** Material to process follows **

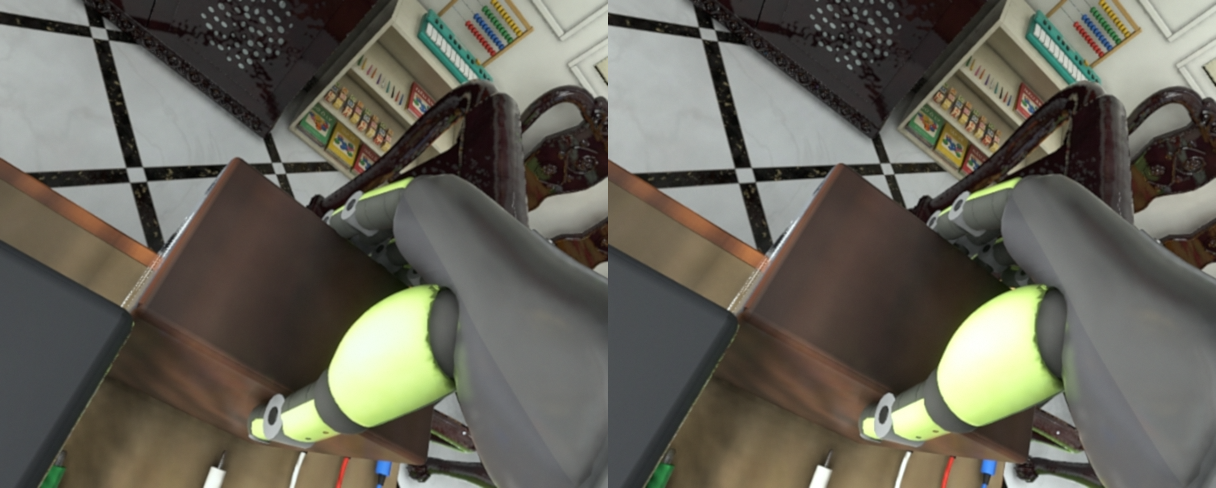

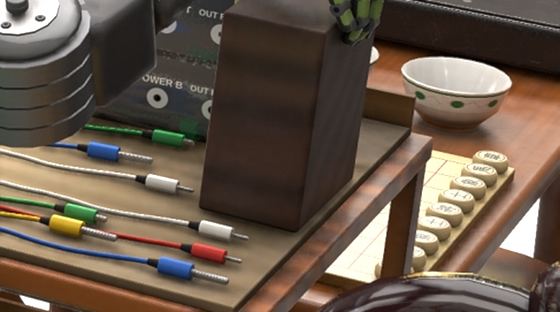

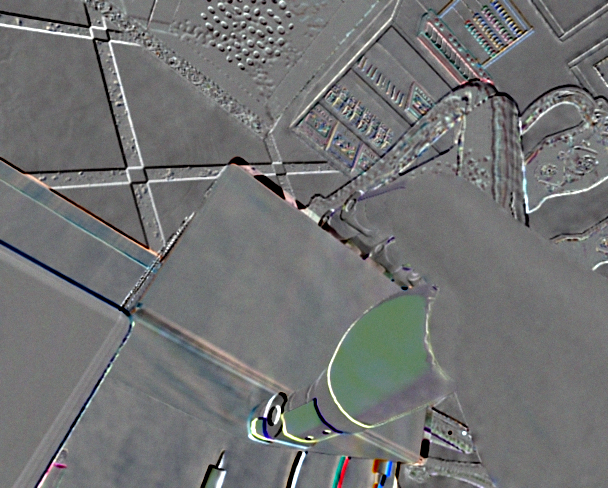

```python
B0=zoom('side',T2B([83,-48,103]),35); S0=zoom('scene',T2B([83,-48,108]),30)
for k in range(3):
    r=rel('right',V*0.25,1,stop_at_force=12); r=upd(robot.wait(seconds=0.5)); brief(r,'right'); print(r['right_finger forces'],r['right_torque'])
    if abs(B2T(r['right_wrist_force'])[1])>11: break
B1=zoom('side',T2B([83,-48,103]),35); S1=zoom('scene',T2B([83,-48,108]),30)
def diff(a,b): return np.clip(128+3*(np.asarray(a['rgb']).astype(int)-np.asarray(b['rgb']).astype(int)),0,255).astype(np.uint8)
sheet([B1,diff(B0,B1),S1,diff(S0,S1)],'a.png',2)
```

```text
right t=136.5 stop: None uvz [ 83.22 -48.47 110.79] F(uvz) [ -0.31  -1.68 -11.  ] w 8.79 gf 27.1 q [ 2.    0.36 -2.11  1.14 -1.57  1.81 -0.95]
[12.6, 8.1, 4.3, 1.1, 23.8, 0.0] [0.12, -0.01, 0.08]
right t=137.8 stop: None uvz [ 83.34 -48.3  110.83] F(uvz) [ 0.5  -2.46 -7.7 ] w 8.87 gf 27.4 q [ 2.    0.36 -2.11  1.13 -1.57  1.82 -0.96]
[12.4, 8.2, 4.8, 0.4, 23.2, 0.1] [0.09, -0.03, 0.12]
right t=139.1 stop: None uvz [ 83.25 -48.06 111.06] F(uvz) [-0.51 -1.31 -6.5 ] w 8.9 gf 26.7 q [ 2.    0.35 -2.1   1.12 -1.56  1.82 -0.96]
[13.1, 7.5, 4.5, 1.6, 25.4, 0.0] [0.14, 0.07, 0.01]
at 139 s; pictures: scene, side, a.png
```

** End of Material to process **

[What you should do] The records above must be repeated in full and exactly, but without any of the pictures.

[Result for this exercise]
```python
B0=zoom('side',T2B([83,-48,103]),35); S0=zoom('scene',T2B([83,-48,108]),30)
for k in range(3):
    r=rel('right',V*0.25,1,stop_at_force=12); r=upd(robot.wait(seconds=0.5)); brief(r,'right'); print(r['right_finger forces'],r['right_torque'])
    if abs(B2T(r['right_wrist_force'])[1])>11: break
B1=zoom('side',T2B([83,-48,103]),35); S1=zoom('scene',T2B([83,-48,108]),30)
def diff(a,b): return np.clip(128+3*(np.asarray(a['rgb']).astype(int)-np.asarray(b['rgb']).astype(int)),0,255).astype(np.uint8)
sheet([B1,diff(B0,B1),S1,diff(S0,S1)],'a.png',2)
```

```text
right t=136.5 stop: None uvz [ 83.22 -48.47 110.79] F(uvz) [ -0.31  -1.68 -11.  ] w 8.79 gf 27.1 q [ 2.    0.36 -2.11  1.14 -1.57  1.81 -0.95]
[12.6, 8.1, 4.3, 1.1, 23.8, 0.0] [0.12, -0.01, 0.08]
right t=137.8 stop: None uvz [ 83.34 -48.3  110.83] F(uvz) [ 0.5  -2.46 -7.7 ] w 8.87 gf 27.4 q [ 2.    0.36 -2.11  1.13 -1.57  1.82 -0.96]
[12.4, 8.2, 4.8, 0.4, 23.2, 0.1] [0.09, -0.03, 0.12]
right t=139.1 stop: None uvz [ 83.25 -48.06 111.06] F(uvz) [-0.51 -1.31 -6.5 ] w 8.9 gf 26.7 q [ 2.    0.35 -2.1   1.12 -1.56  1.82 -0.96]
[13.1, 7.5, 4.5, 1.6, 25.4, 0.0] [0.14, 0.07, 0.01]
at 139 s; pictures: scene, side, a.png
```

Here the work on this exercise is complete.